There will undoubtedly still be Christmas Jumper Days. At my work and at the boys school. But obviously not on the same day as that would be too easy. And of course there will still be the complex social niceties used to navigate the teachers gifts debacle… should you put into the class collection? Actually, is it your turn to actually manage the class collection? Or do you buy personal gifts instead? Or should you do both? And have you definitely got all of the members of staff..? We don’t want a repeat of last year when you bought gifts for no less than seven staff members, but forgot to take in a bottle of wine for the teacher who covers French every second Tuesday of the month. (Still haven’t been forgiven by my middle son for that.)
The worst thing about all this is that so much of our Christmas stress is self inflicted.
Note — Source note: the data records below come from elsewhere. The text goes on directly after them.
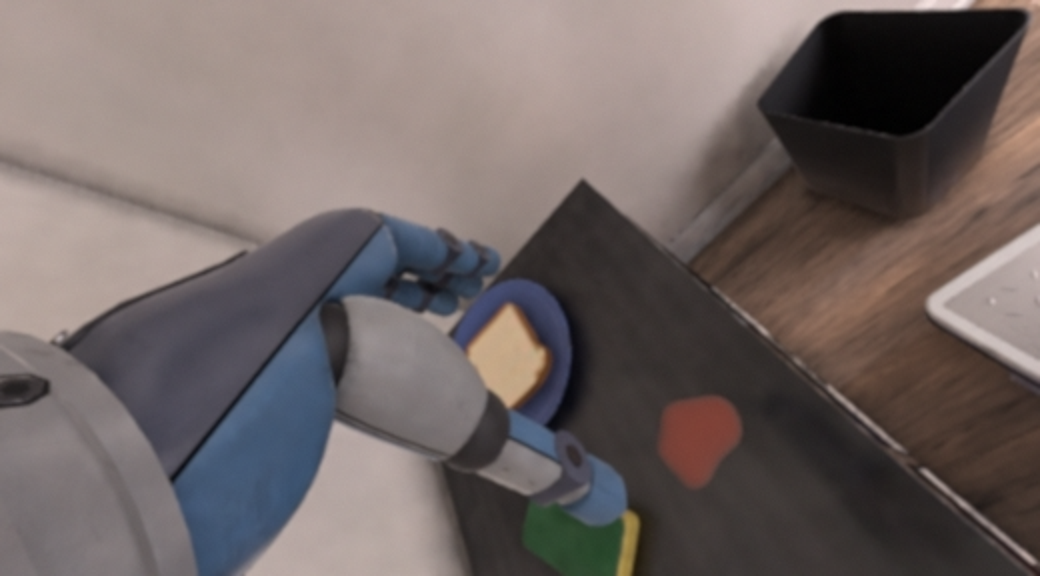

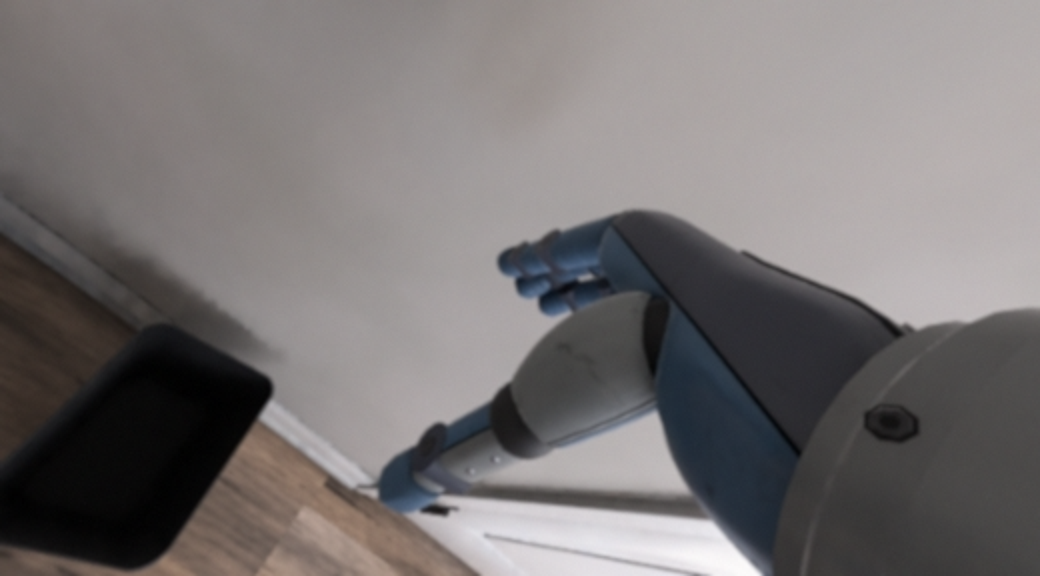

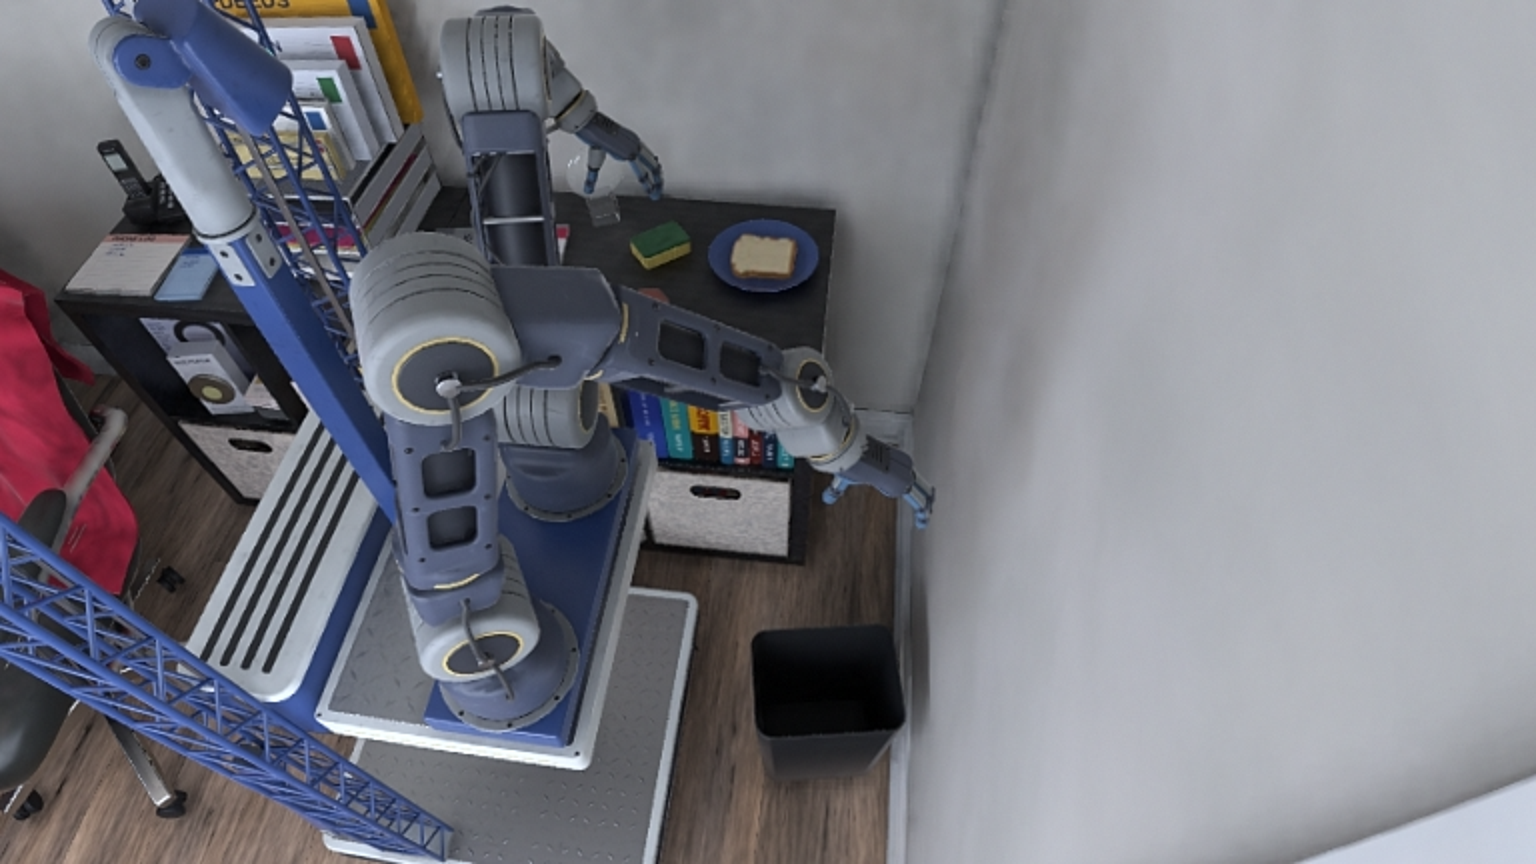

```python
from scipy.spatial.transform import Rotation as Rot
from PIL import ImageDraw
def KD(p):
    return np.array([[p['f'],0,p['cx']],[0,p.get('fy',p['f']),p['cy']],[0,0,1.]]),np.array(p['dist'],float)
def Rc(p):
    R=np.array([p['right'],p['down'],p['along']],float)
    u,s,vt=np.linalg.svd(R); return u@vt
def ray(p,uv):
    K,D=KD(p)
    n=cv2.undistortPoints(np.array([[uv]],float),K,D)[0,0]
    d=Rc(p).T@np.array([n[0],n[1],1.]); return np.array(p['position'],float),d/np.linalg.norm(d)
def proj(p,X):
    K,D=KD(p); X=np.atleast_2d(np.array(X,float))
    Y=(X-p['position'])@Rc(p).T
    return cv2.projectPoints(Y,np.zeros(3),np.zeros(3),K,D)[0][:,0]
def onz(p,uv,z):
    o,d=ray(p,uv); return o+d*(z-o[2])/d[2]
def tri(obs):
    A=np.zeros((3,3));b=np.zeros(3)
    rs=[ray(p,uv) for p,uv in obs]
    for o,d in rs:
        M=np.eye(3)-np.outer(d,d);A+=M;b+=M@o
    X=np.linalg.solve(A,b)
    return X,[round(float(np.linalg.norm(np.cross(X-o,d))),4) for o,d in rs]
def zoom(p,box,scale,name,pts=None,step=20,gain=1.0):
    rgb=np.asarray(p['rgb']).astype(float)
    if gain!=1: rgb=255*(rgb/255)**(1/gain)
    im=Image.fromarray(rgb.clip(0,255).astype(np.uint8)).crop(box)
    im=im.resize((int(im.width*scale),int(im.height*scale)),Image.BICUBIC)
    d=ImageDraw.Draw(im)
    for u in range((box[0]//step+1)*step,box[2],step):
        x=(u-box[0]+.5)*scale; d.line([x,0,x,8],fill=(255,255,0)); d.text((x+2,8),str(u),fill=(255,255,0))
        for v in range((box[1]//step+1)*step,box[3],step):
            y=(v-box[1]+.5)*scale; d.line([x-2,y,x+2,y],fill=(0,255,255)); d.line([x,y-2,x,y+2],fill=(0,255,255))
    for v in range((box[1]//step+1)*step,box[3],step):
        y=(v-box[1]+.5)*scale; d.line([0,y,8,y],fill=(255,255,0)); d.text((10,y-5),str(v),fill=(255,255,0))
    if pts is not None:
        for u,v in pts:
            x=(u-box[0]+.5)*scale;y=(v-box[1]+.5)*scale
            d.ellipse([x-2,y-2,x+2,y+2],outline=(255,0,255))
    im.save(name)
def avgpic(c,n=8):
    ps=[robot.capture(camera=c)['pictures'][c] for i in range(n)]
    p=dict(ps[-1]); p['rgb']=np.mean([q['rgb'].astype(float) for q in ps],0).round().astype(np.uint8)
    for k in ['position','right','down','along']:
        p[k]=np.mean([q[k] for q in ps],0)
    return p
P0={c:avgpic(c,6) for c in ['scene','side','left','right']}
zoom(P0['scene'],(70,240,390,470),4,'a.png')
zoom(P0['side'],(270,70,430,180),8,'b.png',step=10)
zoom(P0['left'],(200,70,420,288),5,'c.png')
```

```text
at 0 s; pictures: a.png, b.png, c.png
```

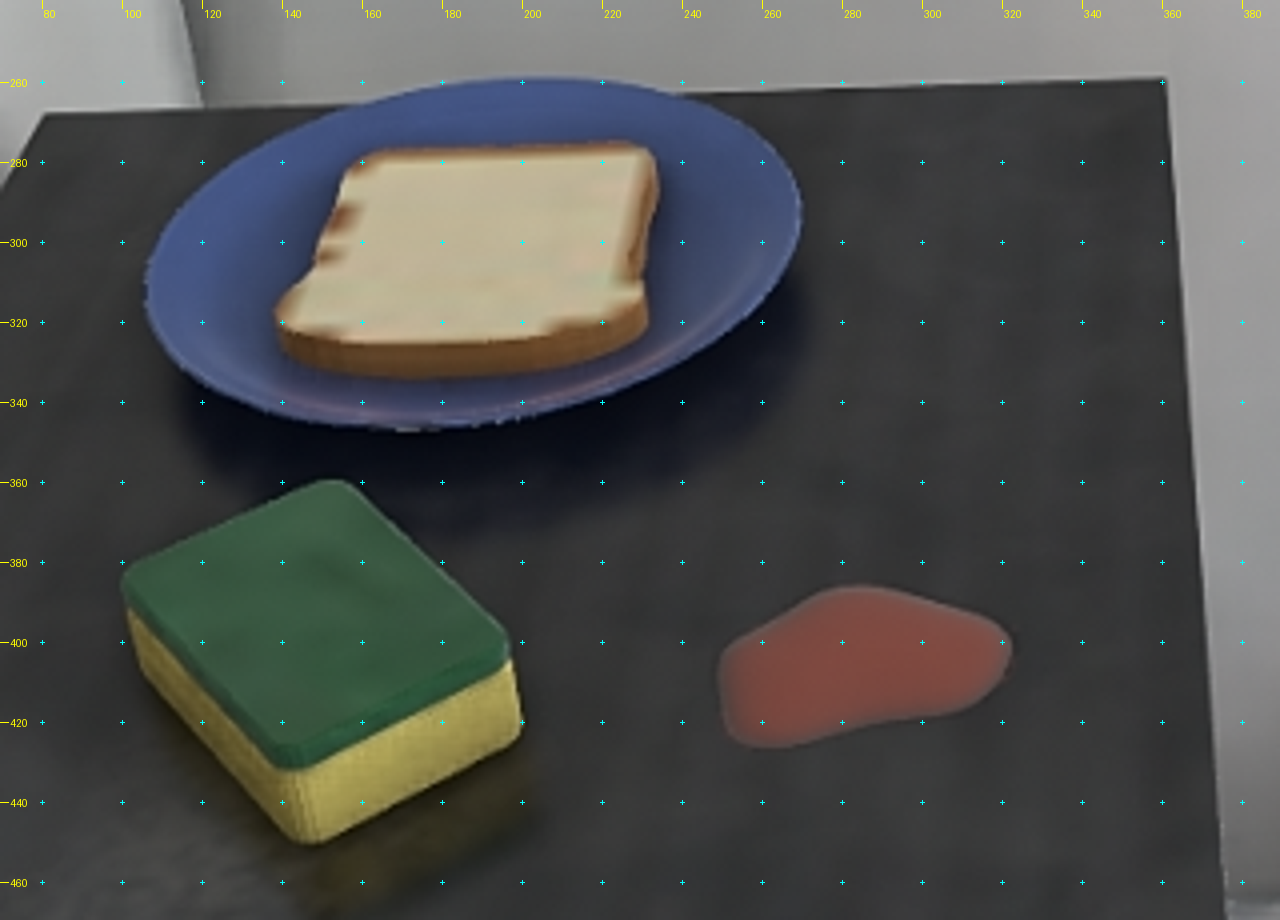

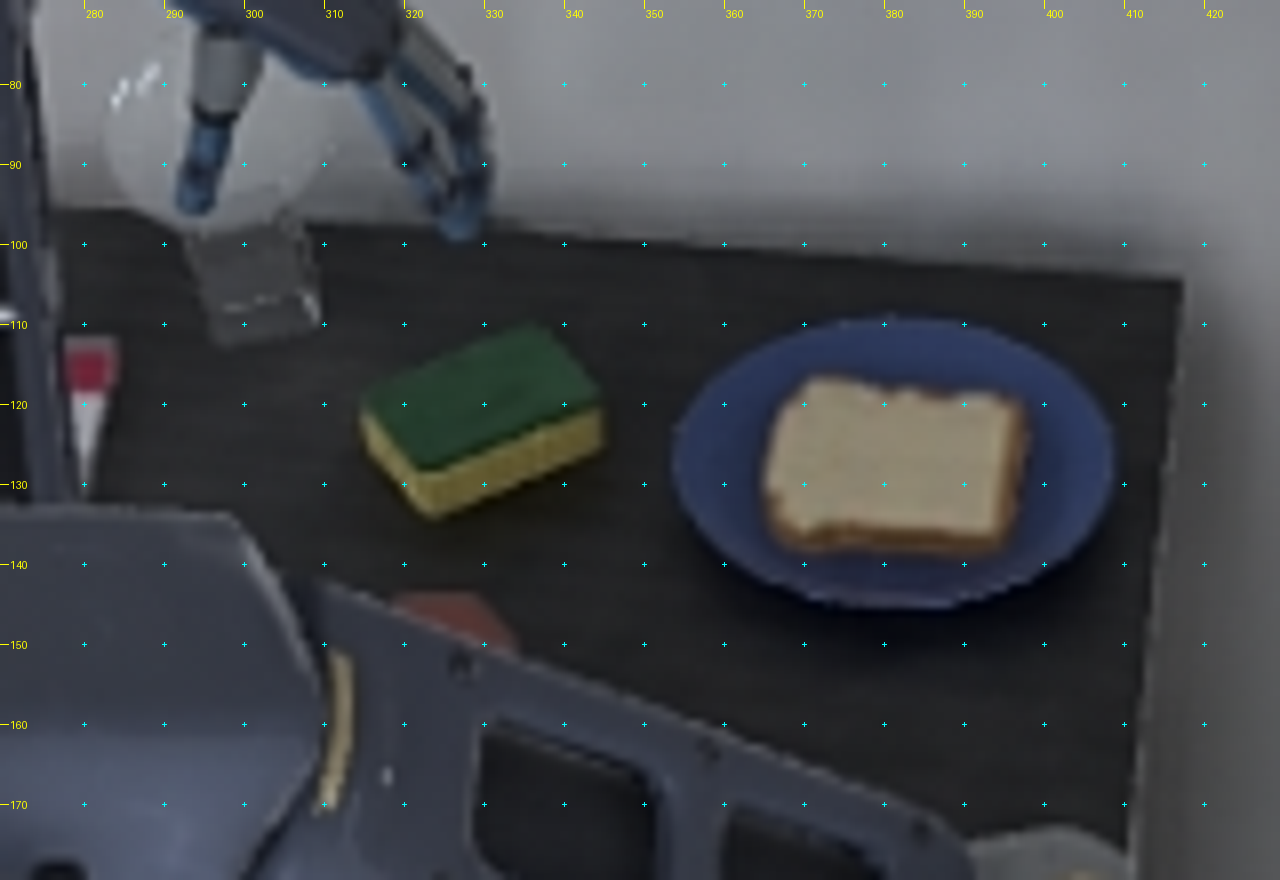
We have collectively stolen that peace from ourselves. We have given ourselves an insanely long list of #makingmemories instagrammable shite that we feel we just have to do.
We have replaced our festive peace with elves on bastard shelves, Christmas Eve boxes (for fucks sake), tea-parties with Santa (which completely balls up the story we drum into kids that Santa only leaves the North Pole on Christmas Eve) and visits to Winter Wonderland which we have to take out second mortgages to pay for. Thank goodness this year those latter options will probably be unavailable to us! Pressure off eh!?
Think about your memories from Christmas as a kid. I bet not one of them involves Lapland or a ‘once in a lifetime gingerbread-making with Mrs Claus experience’. Most likely you remember going to an an-dram pantomime, meeting Santa outside Woolworths in your local precinct, finding the presents your Mum had hidden in the cupboard under the stairs. No frills, no fuss, no huge expense. But those memories still give you all the warm nostalgic feels don’t they?
Now I’m not griefing you and claiming to be immune from all the aforementioned festive lunacy. I’m as likely as the next parent to fall victim to it… I don’t do the elf on the shelf though. Or the Christmas Eve box. Cos you know; I’m not mad. Neither am I some kind of Grinch; I absolutely love Christmas… I’m just not so keen on the sky-high stress levels which often accompany it.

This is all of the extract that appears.